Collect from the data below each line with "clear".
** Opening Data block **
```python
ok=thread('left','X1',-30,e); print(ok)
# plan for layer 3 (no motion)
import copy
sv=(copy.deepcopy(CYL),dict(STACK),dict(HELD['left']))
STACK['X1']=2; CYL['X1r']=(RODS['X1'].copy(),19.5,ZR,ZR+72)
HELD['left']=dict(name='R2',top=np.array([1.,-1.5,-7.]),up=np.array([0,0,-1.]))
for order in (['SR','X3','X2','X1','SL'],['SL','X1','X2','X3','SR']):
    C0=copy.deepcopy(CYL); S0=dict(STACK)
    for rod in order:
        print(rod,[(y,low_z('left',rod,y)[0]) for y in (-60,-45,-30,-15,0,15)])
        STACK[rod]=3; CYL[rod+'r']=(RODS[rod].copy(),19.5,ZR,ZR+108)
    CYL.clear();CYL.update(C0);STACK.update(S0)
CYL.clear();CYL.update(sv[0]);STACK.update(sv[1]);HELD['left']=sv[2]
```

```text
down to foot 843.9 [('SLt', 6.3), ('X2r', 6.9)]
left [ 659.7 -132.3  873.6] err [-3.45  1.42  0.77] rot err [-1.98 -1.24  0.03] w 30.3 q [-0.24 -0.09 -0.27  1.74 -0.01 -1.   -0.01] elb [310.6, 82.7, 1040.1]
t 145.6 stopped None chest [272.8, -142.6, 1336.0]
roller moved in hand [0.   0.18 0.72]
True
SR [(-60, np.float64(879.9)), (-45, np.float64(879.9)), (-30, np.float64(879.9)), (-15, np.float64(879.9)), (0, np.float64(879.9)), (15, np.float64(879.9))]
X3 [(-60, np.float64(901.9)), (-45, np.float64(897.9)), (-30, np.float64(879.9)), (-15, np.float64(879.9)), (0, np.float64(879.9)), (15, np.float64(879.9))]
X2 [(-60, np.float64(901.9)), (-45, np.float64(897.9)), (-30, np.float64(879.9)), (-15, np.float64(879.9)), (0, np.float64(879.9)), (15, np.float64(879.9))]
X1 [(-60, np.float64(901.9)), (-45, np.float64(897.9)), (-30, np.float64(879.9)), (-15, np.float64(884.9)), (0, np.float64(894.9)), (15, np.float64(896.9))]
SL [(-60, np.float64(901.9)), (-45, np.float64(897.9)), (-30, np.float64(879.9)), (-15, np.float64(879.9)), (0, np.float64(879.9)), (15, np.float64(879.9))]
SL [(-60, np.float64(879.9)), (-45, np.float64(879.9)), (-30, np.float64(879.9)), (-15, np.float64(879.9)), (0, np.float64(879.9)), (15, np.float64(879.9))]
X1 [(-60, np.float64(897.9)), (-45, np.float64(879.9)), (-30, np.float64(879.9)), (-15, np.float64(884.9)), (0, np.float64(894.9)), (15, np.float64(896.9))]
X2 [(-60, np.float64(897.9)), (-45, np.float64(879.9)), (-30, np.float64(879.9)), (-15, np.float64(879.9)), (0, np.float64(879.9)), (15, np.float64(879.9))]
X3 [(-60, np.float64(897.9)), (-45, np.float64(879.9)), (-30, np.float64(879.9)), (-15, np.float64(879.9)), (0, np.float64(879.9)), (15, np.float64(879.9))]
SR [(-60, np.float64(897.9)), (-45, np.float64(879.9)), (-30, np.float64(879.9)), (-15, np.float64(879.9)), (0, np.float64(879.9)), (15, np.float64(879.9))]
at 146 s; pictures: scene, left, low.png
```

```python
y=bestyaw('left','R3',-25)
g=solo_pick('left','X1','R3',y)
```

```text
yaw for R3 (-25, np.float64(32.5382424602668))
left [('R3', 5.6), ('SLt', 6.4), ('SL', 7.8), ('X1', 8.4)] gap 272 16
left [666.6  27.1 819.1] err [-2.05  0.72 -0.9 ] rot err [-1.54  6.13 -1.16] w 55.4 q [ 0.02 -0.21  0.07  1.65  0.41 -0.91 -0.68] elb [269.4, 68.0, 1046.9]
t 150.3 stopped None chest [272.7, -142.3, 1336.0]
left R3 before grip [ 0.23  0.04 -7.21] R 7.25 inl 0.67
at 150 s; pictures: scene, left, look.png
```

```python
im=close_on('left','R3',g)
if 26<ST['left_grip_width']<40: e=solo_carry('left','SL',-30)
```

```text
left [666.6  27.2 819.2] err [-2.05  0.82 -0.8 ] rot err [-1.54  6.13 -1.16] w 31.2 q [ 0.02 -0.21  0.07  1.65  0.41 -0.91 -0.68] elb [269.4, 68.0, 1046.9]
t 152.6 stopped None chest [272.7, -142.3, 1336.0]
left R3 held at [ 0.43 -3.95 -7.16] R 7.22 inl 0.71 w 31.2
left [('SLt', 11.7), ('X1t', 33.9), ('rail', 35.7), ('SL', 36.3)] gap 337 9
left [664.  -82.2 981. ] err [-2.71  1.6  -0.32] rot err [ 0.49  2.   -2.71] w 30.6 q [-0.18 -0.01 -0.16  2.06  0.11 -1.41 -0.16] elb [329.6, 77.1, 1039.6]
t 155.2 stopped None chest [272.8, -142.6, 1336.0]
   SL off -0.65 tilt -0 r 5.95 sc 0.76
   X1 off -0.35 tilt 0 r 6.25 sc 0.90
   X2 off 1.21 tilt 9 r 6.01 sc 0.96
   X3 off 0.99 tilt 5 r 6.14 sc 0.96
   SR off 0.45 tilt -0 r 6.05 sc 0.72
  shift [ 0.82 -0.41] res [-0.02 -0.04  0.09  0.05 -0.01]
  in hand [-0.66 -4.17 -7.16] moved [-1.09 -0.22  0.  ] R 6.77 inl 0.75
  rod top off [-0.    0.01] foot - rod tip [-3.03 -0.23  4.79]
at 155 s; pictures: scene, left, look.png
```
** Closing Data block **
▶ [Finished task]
    CYL.clear();CYL.update(C0);STACK.update(S0)
CYL.clear();CYL.update(sv[0]);STACK.update(sv[1]);HELD['left']=sv[2]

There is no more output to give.